То есть это, по сути, один интеллектуальный конструкт, по которому я хожу туда-сюда, своего рода моя внутренняя «матрица», подобная компьютерной игре-бродилке.
ИГРА-БРОДИЛКА
Представим себе это так, словно бы мой мозг создал что-то вроде компьютерной игры-бродилки, в которой прописаны все локации, все герои и атрибуты, а я лишь передвигаюсь по этому уже существующему пространству, по сути, вне времени.
«Было» и «будет» тут для меня практически равнозначны. Но, как мы уже с вами оговорились, сюрпризы случаются.
Например, я собираюсь ехать на работу, спускаюсь на лифте, выхожу из парадной, сажусь в автомобиль, нажимаю на кнопку «Пуск»… А машина молчит — ни звука! Сюрприз.

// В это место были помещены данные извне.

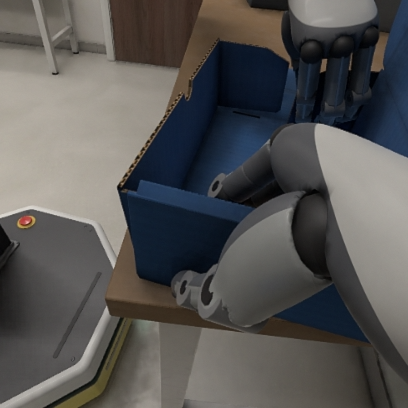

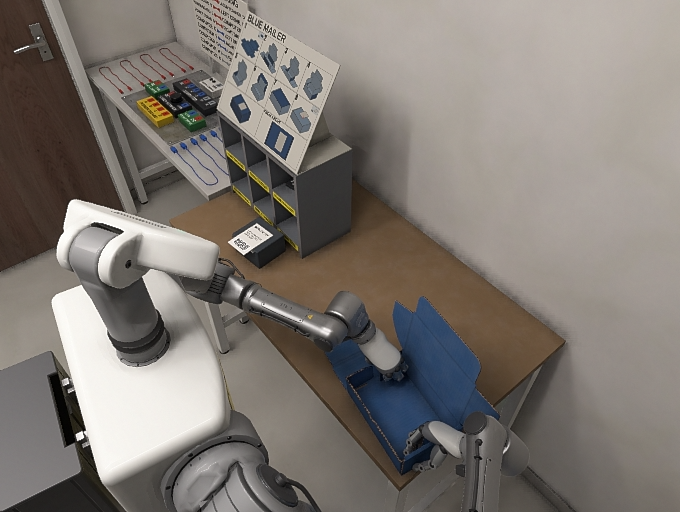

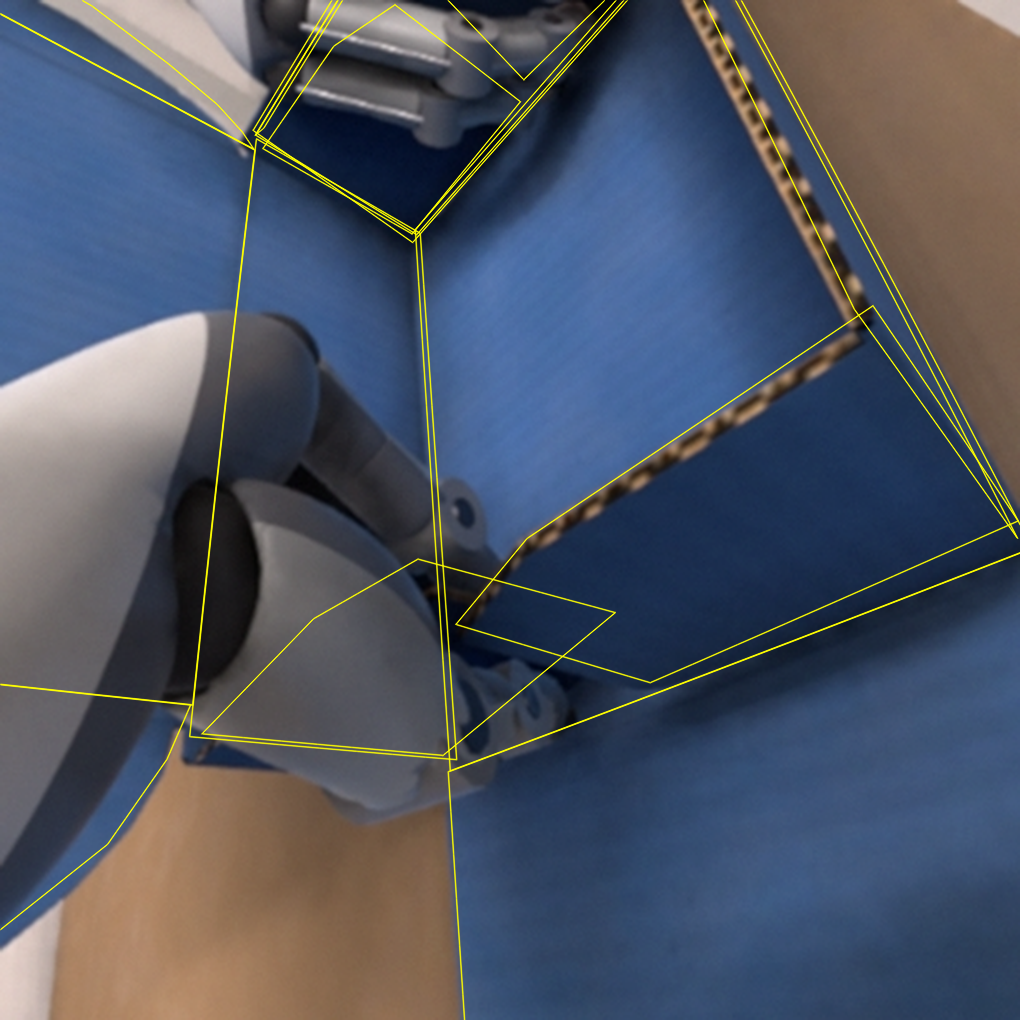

В матрице моего внутреннего мира, обеспеченного предиктивным кодированием, что-то вроде сбоя — будущее казалось неизбежным, по сути, и не будущим вовсе, а чем-то уже случившимся, но вдруг — раз! — и схема ломается.
Меня словно бы выбрасывает из этой игры. Как сказал бы Иван Петрович Павлов — мы имеем эффект нарушения динамического стереотипа: я ощущаю стресс и тревогу.
Я нервно повторяю одно и то же действие несколько раз, жму на кнопку «Пуск» — но нет, мертво.
И тут до меня доходит… Я же был в отпуске, давно не садился за руль, и видимо, зимний холод или просто система сигнализации посадили аккумулятор в моей машине.
Ещё мгновение, и я уже звоню в сервис-центр, возвращаясь таким образом обратно — в мир моей абсолютно предсказуемой, понятной и знакомой «матрицы», из которой я был лишь на какое-то мгновение выброшен произошедшим «сюрпризом».
Вполне логично предположить, что этот интеллектуальный конструкт — эта моя «компьютерная игра», эта «матрица», в которой я провожу большую часть своей жизни, — обеспечивается одним и тем же нейронным комплексом.
Но, как я уже сказал, это достаточно условное «будущее»: когда я «отлетаю» в моменты своего «блуждания» (периоды активности дефолт-системы мозга) в «будущее», я как будто бы проигрываю что-то в настоящем.
Например, сейчас я нахожусь в Греции, но я регулярно думаю о том, что, вернувшись в Петербург, мне надо будет поговорить с тем-то о том-то, провести эфир на такую-то тему, организовать такие-то и такие-то совещания.
Но все эти события я представляю себе как нечто, по сути, настоящее, рутинное, часть, так скажем, моего «колеса сансары».